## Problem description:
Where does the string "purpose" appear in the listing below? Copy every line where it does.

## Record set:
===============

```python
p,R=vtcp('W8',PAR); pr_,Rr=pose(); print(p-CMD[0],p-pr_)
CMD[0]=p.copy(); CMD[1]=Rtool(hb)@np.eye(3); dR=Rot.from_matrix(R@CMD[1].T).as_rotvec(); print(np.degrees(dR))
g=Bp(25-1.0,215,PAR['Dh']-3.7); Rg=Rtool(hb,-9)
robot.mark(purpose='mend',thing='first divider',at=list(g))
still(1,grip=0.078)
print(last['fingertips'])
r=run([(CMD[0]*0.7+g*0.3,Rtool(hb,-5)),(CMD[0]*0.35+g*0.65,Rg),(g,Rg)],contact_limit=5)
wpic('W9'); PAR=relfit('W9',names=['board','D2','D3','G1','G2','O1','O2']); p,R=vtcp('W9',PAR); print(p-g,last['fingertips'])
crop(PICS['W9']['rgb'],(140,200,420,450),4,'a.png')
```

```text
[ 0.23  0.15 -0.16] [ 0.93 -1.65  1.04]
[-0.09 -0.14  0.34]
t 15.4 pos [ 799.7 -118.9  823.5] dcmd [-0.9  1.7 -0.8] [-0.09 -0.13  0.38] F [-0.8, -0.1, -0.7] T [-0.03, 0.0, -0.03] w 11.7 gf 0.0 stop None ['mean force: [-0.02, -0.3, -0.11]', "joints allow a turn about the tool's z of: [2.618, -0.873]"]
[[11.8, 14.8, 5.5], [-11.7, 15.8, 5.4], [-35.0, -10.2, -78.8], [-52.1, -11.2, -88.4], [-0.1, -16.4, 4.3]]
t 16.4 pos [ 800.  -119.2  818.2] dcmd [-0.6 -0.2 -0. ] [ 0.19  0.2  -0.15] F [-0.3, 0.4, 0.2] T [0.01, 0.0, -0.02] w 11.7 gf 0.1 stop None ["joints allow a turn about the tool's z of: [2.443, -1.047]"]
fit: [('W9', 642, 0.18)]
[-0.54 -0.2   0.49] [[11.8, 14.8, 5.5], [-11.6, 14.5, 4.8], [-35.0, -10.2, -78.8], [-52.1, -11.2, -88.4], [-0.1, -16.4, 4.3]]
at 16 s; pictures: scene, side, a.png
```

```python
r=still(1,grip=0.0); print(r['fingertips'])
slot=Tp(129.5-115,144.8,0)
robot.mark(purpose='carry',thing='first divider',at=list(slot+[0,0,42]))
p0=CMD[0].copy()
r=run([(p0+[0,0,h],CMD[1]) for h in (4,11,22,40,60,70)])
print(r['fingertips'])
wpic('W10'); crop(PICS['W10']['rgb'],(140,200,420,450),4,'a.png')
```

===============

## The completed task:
robot.mark(purpose='mend',thing='first divider',at=list(g))
robot.mark(purpose='carry',thing='first divider',at=list(slot+[0,0,42]))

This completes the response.